16 Different Materials

Part 2

Part 1

  • Laminate
  • Ceramic/Porcelain
  • Granite
  • Engineered Stone

Part 2

  • Hardwood/Butcher Block
  • Stainless Steel
  • Solid Surface
  • Marble
  • Soapstone
  • Concrete

Part 3

  • Lava
  • Copper
  • Pewter
  • Zinc
  • Limestone
  • Bamboo
  1. Hardwood or Butcher Block Countertops
  2. Natural hardwoods such as oak or maple make beautiful countertops, (Figure 5). They can be purchased to meet almost any size requirement and it is very easy to cut out for sinks and faucets. There has always been a concern with respect to sanitization of wood countertops. If the countertop is properly maintained and sealed bacteria cannot enter the wood pores. However, if scratches are not properly sealed, and the scratch is deeper than the protective surface coating, bacteria can grow.

    Hardwood countertop

    Figure 5 - Hardwood countertop

    Advantages: Smooth; can be sanded and resealed when necessary, easy to provide cut outs for sinks and faucets.

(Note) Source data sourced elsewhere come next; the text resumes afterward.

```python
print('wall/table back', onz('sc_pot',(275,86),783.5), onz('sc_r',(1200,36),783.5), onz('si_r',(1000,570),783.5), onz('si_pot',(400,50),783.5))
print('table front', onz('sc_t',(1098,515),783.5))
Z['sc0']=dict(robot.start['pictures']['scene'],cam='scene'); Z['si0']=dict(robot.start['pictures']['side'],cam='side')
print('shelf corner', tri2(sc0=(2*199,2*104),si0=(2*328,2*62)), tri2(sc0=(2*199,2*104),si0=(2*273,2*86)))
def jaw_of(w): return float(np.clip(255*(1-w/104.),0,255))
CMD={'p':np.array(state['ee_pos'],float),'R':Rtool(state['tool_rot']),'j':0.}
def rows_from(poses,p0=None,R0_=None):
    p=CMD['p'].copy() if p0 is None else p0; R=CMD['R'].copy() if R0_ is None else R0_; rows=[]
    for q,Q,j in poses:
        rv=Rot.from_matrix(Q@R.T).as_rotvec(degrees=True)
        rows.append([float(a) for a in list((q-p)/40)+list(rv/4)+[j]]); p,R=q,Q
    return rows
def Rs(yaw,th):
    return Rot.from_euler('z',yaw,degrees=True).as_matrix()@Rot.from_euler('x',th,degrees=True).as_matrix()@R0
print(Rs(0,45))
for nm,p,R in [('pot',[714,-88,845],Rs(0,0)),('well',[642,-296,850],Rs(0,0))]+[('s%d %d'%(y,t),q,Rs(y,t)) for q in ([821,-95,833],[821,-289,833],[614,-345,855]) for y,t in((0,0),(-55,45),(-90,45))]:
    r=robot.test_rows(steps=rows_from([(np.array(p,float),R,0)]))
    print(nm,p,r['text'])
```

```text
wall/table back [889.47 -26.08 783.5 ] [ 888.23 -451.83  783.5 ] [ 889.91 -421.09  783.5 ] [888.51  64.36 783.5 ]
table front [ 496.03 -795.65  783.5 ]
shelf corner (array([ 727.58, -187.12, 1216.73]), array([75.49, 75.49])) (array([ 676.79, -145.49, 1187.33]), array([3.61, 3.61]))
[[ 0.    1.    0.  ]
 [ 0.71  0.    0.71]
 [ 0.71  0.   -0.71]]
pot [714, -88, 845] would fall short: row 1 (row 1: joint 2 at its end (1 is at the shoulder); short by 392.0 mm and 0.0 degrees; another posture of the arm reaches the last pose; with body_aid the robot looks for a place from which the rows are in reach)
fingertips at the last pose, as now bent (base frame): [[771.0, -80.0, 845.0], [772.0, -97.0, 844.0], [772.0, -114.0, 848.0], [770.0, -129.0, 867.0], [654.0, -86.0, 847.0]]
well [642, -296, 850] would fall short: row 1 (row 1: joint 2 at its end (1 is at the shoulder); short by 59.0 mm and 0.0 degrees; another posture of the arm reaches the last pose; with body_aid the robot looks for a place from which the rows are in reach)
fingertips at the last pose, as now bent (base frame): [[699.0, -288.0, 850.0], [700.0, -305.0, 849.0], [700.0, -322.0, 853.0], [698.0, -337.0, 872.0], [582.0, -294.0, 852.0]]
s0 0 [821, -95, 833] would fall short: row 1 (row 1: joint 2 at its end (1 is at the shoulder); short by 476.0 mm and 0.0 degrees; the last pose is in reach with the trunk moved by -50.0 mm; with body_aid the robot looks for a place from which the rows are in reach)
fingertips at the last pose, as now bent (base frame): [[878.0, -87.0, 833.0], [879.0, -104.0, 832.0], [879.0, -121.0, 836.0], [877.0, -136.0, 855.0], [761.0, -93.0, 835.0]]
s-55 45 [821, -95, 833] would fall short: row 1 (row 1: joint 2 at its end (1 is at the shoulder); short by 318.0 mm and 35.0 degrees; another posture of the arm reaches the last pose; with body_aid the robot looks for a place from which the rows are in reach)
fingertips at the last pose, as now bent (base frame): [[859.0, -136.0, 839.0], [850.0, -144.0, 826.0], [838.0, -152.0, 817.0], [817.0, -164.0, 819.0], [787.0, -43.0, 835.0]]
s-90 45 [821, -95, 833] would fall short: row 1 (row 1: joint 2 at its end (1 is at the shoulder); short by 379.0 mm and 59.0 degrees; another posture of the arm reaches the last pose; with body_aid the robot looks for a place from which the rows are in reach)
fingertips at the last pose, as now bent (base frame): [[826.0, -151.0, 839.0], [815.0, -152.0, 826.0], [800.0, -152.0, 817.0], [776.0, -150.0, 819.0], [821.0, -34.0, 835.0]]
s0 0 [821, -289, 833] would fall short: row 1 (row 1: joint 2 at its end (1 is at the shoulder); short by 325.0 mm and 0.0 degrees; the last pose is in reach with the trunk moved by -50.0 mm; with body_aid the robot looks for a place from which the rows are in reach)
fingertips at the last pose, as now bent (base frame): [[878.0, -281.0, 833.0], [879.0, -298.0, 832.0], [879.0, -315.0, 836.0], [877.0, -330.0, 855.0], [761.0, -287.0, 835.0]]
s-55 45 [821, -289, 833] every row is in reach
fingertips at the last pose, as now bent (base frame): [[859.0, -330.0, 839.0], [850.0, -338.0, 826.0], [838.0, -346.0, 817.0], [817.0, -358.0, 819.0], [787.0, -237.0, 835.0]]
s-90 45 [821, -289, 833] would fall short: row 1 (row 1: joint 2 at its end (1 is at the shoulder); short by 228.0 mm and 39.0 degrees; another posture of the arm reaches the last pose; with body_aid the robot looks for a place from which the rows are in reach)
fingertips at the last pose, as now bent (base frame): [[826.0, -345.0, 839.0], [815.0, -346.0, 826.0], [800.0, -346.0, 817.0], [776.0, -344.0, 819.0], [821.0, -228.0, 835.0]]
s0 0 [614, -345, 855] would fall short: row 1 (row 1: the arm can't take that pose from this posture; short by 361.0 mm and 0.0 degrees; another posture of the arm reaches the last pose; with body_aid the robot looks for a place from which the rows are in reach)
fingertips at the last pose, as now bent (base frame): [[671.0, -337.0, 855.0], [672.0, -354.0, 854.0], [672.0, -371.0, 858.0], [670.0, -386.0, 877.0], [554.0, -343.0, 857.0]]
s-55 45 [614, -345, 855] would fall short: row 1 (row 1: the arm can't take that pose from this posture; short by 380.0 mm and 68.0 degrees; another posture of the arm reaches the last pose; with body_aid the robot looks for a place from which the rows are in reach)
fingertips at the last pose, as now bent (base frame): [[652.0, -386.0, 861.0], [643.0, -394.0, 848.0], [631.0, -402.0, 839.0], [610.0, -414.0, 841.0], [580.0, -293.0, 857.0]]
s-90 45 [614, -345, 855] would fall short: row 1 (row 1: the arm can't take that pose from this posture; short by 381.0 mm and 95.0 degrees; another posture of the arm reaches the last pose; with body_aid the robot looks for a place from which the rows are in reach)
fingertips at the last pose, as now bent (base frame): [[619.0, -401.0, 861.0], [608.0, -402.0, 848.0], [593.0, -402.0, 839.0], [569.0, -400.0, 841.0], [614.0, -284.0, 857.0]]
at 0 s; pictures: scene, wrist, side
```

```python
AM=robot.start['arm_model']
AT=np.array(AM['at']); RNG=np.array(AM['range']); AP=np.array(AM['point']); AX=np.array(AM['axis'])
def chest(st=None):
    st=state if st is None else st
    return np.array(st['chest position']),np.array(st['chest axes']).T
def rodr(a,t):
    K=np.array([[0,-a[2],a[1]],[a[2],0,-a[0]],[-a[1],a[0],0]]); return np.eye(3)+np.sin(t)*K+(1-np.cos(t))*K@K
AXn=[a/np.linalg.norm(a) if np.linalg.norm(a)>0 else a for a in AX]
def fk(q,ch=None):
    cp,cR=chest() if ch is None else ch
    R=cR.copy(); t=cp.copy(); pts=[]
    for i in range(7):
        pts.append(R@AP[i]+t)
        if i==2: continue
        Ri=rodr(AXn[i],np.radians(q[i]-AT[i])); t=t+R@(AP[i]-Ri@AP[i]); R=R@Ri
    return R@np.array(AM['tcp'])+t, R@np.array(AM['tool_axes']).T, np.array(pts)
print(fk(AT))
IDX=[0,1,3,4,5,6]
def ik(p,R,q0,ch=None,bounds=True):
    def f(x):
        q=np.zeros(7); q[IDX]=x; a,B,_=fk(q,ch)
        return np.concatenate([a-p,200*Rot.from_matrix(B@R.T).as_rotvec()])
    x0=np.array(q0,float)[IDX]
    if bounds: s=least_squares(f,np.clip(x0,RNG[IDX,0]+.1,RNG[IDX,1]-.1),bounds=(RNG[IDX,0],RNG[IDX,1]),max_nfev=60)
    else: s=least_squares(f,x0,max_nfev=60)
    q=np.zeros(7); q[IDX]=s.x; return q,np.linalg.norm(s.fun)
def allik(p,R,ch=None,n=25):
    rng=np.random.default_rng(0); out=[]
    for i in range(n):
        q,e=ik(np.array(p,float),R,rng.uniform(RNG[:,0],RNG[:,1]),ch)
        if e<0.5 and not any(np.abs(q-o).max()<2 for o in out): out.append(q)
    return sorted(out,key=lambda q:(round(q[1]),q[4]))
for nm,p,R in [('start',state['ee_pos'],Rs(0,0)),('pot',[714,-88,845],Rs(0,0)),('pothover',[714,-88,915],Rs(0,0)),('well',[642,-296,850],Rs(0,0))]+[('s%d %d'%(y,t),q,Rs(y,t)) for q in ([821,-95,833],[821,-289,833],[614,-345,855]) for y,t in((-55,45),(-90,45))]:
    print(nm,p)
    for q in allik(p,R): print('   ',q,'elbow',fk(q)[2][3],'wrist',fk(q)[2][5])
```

    Disadvantages: Can warp if not properly maintained, hot pots and pans may scorch and damage surface, requires maintenance and resealing.

    Additional information on bamboo countertops.

  3. Stainless Steel Countertops
  4. Stainless steel countertops, (Figure 6), are the ultimate countertop for wear and cleaning, which is why it is used in restaurants. Constructed to exact measurements, seams are highly unusual. They are 100% heat and stain resistant. However, they do have a tendency to scratch and dull.

    Stainless steel countertop

    Figure 6 - Stainless steel countertop

    Advantages: Hot pots and pans cannot damage surface very easy to clean and impervious to bacteria.

    Disadvantages: Expensive; can look very commercial; requires special tools in order to provide cut outs for sinks and faucets.

  5. Solid Surface Countertops
  6. Whether your design vision is simple, white and monolithic or curvaceous and colorful, a solid surface countertop, (Figure 7), can help to fulfill it. Combining well – both practically and visually – with other materials such as stainless steel, wood and glass, solid surface materials incorporate sinks, hobs and taps in a flowing, seemingly seamless design

    Solid surface countertop

    Figure 7 - Solid surface countertop

    Advantages: Hundreds of colors and patterns; seamless; stain resistant, repairable, replaceable.

    Disadvantages: Hot pans, pots and stains can damage the surface; moderately expensive.

  7. Marble Countertops
  8. Nothing is more luxurious than a marble countertop, (Figure 8). But, marble is not a good surface for kitchens that are "used" to cook in. Marble has a tendency to stain and must be resealed on a regular basis. Marble is now being quarried all over the world and because of that it is available in hundreds of patterns and colors.

    Marble countertop

    Figure 8 - Marble countertops

    Advantages: Waterproof; heat resistant; elegant

    Disadvantages: Expensive; porous; stains easily; can scratch, chip and crack needs resealing periodically, seams show, cut-outs must be factory ordered.

  9. Soapstone Countertops
  10. Soapstone countertops, (Figure 9), have an advantage over other natural stones such as granite and marble because it is inert and alkalis and acids won't affect it. As talc is in soapstone it is soft to the touch and gives the feeling of rubbing a piece of dry soap. It stands up for years and years and is commonly used in historic homes.

    Soapstone countertop

    Figure 9 - Soapstone countertop

    Advantages: Deep color; smooth; somewhat stain resistant.

    Disadvantages: Requires regular maintenance with applications of mineral oil; may crack and darken over time stains can be removed by sanding; color matching is difficult.